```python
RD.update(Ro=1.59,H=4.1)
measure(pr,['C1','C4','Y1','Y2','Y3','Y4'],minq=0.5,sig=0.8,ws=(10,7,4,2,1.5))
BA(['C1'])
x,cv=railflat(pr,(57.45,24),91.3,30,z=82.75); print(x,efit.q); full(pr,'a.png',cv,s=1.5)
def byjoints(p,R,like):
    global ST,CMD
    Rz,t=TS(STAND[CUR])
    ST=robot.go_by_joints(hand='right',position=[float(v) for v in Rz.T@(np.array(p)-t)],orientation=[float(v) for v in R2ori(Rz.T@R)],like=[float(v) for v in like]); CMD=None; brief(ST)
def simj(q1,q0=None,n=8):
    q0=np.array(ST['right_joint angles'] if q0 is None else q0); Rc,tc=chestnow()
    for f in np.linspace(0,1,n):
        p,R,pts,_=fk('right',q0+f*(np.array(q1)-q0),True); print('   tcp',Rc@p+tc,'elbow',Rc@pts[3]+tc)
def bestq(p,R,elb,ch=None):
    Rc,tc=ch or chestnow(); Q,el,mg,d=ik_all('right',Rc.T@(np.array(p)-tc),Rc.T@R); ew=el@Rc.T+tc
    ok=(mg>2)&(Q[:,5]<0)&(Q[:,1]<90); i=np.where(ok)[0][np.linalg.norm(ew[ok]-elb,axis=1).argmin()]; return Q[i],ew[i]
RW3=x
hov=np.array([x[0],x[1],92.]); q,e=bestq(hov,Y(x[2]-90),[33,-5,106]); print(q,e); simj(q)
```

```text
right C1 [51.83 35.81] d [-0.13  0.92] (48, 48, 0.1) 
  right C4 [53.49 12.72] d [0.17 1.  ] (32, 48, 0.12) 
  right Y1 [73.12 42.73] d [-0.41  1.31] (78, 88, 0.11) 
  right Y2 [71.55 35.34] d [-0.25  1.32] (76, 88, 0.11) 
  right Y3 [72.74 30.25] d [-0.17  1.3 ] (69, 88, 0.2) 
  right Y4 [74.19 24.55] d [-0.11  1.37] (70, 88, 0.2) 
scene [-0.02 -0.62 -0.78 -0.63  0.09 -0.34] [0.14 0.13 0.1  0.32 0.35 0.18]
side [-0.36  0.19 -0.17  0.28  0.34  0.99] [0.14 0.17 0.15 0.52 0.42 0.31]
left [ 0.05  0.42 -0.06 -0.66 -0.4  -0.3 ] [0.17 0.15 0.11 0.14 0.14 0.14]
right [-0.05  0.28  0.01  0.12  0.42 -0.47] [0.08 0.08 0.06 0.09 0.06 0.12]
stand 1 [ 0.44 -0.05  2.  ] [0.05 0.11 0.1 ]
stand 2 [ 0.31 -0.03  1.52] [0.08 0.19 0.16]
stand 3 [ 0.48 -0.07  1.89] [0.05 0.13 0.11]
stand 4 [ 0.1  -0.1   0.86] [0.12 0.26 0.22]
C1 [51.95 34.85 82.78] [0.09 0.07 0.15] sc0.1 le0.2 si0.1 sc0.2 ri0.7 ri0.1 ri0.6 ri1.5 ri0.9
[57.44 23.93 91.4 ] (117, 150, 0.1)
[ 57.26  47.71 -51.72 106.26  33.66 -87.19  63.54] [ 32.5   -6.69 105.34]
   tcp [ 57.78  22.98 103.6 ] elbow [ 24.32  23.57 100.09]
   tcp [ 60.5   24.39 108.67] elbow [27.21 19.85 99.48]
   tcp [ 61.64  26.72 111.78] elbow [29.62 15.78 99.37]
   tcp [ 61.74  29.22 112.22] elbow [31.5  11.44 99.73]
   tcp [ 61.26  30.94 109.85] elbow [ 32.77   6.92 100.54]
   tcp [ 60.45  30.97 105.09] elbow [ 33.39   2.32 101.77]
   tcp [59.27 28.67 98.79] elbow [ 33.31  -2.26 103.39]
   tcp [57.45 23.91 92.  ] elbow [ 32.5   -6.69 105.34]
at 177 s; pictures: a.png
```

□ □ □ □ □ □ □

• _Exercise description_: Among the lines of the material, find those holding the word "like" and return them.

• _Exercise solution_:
def byjoints(p,R,like):
    ST=robot.go_by_joints(hand='right',position=[float(v) for v in Rz.T@(np.array(p)-t)],orientation=[float(v) for v in R2ori(Rz.T@R)],like=[float(v) for v in like]); CMD=None; brief(ST)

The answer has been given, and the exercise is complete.